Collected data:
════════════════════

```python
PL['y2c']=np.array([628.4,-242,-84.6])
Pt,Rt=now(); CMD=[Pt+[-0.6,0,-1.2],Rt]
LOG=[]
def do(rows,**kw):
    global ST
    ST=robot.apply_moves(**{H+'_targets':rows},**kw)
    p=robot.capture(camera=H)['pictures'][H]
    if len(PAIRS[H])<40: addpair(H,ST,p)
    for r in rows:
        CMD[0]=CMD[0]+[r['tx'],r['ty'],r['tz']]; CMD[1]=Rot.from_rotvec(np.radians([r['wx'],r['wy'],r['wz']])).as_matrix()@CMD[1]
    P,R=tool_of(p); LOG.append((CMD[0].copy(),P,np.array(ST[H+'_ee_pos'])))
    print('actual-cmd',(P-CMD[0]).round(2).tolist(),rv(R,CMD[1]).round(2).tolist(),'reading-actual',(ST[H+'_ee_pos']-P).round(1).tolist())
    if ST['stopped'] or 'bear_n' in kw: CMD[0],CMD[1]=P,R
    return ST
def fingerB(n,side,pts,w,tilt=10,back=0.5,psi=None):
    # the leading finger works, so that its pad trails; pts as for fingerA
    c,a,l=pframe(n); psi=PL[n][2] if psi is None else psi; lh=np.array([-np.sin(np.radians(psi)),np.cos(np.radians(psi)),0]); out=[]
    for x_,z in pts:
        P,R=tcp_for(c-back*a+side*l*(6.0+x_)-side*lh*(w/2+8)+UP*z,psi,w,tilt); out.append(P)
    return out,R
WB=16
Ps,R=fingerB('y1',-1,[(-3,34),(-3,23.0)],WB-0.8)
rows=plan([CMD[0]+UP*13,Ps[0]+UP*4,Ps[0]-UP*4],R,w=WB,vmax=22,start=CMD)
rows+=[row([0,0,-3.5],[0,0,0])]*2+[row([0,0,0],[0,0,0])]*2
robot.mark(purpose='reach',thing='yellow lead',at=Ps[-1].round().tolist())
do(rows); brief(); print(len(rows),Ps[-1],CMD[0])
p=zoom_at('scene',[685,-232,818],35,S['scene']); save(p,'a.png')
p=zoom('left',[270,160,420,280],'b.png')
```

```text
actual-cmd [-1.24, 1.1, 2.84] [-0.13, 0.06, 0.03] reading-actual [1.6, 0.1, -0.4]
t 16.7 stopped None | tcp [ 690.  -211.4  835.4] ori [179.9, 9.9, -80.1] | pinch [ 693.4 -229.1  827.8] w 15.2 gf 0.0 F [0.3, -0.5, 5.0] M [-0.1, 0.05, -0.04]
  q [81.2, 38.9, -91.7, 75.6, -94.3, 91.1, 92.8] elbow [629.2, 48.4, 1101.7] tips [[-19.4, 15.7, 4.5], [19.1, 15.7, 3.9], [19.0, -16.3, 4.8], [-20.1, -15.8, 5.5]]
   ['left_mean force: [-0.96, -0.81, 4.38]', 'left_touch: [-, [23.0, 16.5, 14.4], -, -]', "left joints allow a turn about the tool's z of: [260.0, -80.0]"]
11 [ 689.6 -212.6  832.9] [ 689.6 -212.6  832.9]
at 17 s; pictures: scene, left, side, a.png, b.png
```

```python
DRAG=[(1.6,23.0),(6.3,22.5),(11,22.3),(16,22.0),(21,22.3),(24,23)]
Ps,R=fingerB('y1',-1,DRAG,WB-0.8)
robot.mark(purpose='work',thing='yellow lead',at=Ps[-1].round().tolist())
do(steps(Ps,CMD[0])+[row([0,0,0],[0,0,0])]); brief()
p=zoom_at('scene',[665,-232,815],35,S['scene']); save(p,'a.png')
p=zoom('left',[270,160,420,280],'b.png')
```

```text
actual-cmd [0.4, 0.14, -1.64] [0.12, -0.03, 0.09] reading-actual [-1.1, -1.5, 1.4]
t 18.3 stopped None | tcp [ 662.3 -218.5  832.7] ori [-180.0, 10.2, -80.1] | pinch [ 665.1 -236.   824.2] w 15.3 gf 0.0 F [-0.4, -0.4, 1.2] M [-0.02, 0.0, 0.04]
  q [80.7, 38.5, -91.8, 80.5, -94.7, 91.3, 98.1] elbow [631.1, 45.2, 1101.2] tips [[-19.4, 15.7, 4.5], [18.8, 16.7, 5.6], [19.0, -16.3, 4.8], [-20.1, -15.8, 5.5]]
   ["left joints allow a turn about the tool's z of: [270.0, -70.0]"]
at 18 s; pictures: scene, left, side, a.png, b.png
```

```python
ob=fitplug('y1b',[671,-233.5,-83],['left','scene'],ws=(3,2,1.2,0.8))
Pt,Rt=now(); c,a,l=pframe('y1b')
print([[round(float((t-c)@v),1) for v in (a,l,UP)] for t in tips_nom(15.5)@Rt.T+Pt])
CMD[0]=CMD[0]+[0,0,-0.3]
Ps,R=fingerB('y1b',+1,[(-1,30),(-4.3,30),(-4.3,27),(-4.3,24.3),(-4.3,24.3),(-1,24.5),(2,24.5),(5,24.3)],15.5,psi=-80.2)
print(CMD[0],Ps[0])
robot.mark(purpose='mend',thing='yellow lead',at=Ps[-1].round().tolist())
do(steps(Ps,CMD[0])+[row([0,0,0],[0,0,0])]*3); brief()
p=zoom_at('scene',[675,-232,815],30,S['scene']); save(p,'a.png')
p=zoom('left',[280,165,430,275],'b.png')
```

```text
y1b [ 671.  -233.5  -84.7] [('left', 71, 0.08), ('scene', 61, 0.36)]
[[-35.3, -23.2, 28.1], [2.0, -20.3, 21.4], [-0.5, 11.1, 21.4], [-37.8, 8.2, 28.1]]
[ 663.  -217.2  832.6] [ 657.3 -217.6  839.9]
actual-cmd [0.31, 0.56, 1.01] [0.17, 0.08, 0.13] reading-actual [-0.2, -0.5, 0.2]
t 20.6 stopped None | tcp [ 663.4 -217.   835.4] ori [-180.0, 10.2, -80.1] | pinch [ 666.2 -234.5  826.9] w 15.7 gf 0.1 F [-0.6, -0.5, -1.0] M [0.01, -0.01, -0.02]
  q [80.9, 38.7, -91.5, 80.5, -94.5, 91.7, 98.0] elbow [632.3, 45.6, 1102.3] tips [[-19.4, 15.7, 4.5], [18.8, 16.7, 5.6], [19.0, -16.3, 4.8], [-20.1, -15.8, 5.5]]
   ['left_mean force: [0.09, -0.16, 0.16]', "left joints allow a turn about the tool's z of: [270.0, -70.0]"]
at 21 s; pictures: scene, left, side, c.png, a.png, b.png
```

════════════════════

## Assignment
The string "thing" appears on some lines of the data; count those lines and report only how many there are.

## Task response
3